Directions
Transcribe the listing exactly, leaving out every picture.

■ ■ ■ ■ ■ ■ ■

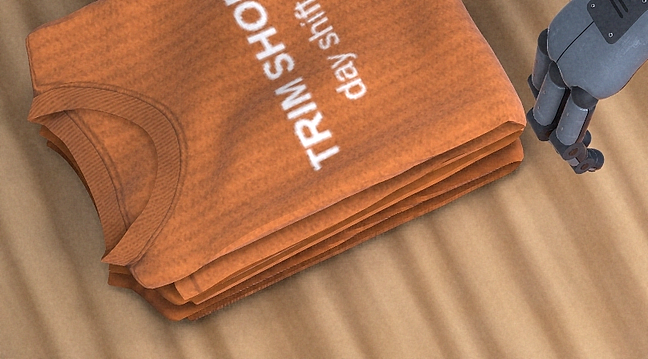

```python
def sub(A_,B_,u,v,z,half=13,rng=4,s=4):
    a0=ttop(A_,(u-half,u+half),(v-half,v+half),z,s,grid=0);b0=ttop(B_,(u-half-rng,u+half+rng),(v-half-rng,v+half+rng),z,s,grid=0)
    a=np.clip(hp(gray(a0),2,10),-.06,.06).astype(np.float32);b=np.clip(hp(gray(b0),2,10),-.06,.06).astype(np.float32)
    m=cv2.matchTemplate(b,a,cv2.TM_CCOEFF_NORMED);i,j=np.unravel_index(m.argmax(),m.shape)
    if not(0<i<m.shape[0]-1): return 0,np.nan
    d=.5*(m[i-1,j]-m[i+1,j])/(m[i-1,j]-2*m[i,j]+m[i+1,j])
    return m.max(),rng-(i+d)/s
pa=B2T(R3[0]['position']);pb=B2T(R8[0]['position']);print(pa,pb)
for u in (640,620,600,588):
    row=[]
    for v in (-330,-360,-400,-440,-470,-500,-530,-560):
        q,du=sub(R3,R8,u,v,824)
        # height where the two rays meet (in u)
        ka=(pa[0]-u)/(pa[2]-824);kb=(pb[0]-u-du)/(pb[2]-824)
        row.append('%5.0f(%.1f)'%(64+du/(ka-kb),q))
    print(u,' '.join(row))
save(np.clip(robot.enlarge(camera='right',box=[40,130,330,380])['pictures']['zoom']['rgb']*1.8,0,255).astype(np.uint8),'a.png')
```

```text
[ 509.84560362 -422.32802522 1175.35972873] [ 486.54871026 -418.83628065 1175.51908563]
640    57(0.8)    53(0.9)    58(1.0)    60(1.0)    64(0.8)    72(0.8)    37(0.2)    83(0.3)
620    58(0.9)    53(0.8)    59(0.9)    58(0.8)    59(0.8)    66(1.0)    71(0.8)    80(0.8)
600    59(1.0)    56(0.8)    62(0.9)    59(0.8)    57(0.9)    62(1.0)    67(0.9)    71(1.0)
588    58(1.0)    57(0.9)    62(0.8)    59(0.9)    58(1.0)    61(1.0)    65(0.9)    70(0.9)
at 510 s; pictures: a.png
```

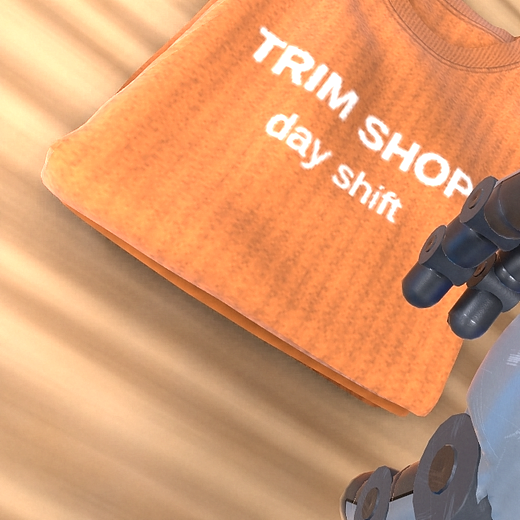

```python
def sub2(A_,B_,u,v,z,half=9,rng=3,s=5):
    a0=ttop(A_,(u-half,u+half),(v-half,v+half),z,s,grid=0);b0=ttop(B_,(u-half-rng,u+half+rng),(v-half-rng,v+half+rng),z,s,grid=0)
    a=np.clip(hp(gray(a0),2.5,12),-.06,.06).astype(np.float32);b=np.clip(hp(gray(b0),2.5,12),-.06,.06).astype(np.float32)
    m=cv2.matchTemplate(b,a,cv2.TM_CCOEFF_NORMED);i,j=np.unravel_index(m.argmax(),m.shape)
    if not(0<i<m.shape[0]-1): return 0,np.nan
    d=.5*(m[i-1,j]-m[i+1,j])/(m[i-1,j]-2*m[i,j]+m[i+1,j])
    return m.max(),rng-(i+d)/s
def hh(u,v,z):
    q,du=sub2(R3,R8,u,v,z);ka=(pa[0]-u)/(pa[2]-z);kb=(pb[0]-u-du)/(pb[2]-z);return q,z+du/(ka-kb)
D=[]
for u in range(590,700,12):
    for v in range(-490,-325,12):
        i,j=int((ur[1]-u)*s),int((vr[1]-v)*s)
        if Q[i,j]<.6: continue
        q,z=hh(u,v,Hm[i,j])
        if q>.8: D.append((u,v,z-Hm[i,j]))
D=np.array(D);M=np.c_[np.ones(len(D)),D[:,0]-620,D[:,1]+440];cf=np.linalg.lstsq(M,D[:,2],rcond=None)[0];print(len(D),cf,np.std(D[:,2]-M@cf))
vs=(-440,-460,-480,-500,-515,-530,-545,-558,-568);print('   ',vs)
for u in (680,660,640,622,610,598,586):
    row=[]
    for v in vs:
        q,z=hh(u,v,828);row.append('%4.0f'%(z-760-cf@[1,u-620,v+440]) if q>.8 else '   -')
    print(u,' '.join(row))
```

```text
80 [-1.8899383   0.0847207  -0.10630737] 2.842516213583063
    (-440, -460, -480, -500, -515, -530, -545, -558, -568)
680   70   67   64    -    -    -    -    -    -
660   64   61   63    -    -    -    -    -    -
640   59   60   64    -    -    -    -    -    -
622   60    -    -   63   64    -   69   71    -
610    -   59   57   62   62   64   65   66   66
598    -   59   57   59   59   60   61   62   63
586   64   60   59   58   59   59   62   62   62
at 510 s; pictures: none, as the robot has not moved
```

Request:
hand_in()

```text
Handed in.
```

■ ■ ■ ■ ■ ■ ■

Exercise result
```python
def sub(A_,B_,u,v,z,half=13,rng=4,s=4):
    a0=ttop(A_,(u-half,u+half),(v-half,v+half),z,s,grid=0);b0=ttop(B_,(u-half-rng,u+half+rng),(v-half-rng,v+half+rng),z,s,grid=0)
    a=np.clip(hp(gray(a0),2,10),-.06,.06).astype(np.float32);b=np.clip(hp(gray(b0),2,10),-.06,.06).astype(np.float32)
    m=cv2.matchTemplate(b,a,cv2.TM_CCOEFF_NORMED);i,j=np.unravel_index(m.argmax(),m.shape)
    if not(0<i<m.shape[0]-1): return 0,np.nan
    d=.5*(m[i-1,j]-m[i+1,j])/(m[i-1,j]-2*m[i,j]+m[i+1,j])
    return m.max(),rng-(i+d)/s
pa=B2T(R3[0]['position']);pb=B2T(R8[0]['position']);print(pa,pb)
for u in (640,620,600,588):
    row=[]
    for v in (-330,-360,-400,-440,-470,-500,-530,-560):
        q,du=sub(R3,R8,u,v,824)
        # height where the two rays meet (in u)
        ka=(pa[0]-u)/(pa[2]-824);kb=(pb[0]-u-du)/(pb[2]-824)
        row.append('%5.0f(%.1f)'%(64+du/(ka-kb),q))
    print(u,' '.join(row))
save(np.clip(robot.enlarge(camera='right',box=[40,130,330,380])['pictures']['zoom']['rgb']*1.8,0,255).astype(np.uint8),'a.png')
```

```text
[ 509.84560362 -422.32802522 1175.35972873] [ 486.54871026 -418.83628065 1175.51908563]
640    57(0.8)    53(0.9)    58(1.0)    60(1.0)    64(0.8)    72(0.8)    37(0.2)    83(0.3)
620    58(0.9)    53(0.8)    59(0.9)    58(0.8)    59(0.8)    66(1.0)    71(0.8)    80(0.8)
600    59(1.0)    56(0.8)    62(0.9)    59(0.8)    57(0.9)    62(1.0)    67(0.9)    71(1.0)
588    58(1.0)    57(0.9)    62(0.8)    59(0.9)    58(1.0)    61(1.0)    65(0.9)    70(0.9)
at 510 s; pictures: a.png
```


```python
def sub2(A_,B_,u,v,z,half=9,rng=3,s=5):
    a0=ttop(A_,(u-half,u+half),(v-half,v+half),z,s,grid=0);b0=ttop(B_,(u-half-rng,u+half+rng),(v-half-rng,v+half+rng),z,s,grid=0)
    a=np.clip(hp(gray(a0),2.5,12),-.06,.06).astype(np.float32);b=np.clip(hp(gray(b0),2.5,12),-.06,.06).astype(np.float32)
    m=cv2.matchTemplate(b,a,cv2.TM_CCOEFF_NORMED);i,j=np.unravel_index(m.argmax(),m.shape)
    if not(0<i<m.shape[0]-1): return 0,np.nan
    d=.5*(m[i-1,j]-m[i+1,j])/(m[i-1,j]-2*m[i,j]+m[i+1,j])
    return m.max(),rng-(i+d)/s
def hh(u,v,z):
    q,du=sub2(R3,R8,u,v,z);ka=(pa[0]-u)/(pa[2]-z);kb=(pb[0]-u-du)/(pb[2]-z);return q,z+du/(ka-kb)
D=[]
for u in range(590,700,12):
    for v in range(-490,-325,12):
        i,j=int((ur[1]-u)*s),int((vr[1]-v)*s)
        if Q[i,j]<.6: continue
        q,z=hh(u,v,Hm[i,j])
        if q>.8: D.append((u,v,z-Hm[i,j]))
D=np.array(D);M=np.c_[np.ones(len(D)),D[:,0]-620,D[:,1]+440];cf=np.linalg.lstsq(M,D[:,2],rcond=None)[0];print(len(D),cf,np.std(D[:,2]-M@cf))
vs=(-440,-460,-480,-500,-515,-530,-545,-558,-568);print('   ',vs)
for u in (680,660,640,622,610,598,586):
    row=[]
    for v in vs:
        q,z=hh(u,v,828);row.append('%4.0f'%(z-760-cf@[1,u-620,v+440]) if q>.8 else '   -')
    print(u,' '.join(row))
```

```text
80 [-1.8899383   0.0847207  -0.10630737] 2.842516213583063
    (-440, -460, -480, -500, -515, -530, -545, -558, -568)
680   70   67   64    -    -    -    -    -    -
660   64   61   63    -    -    -    -    -    -
640   59   60   64    -    -    -    -    -    -
622   60    -    -   63   64    -   69   71    -
610    -   59   57   62   62   64   65   66   66
598    -   59   57   59   59   60   61   62   63
586   64   60   59   58   59   59   62   62   62
at 510 s; pictures: none, as the robot has not moved
```

Request:
hand_in()

```text
Handed in.
```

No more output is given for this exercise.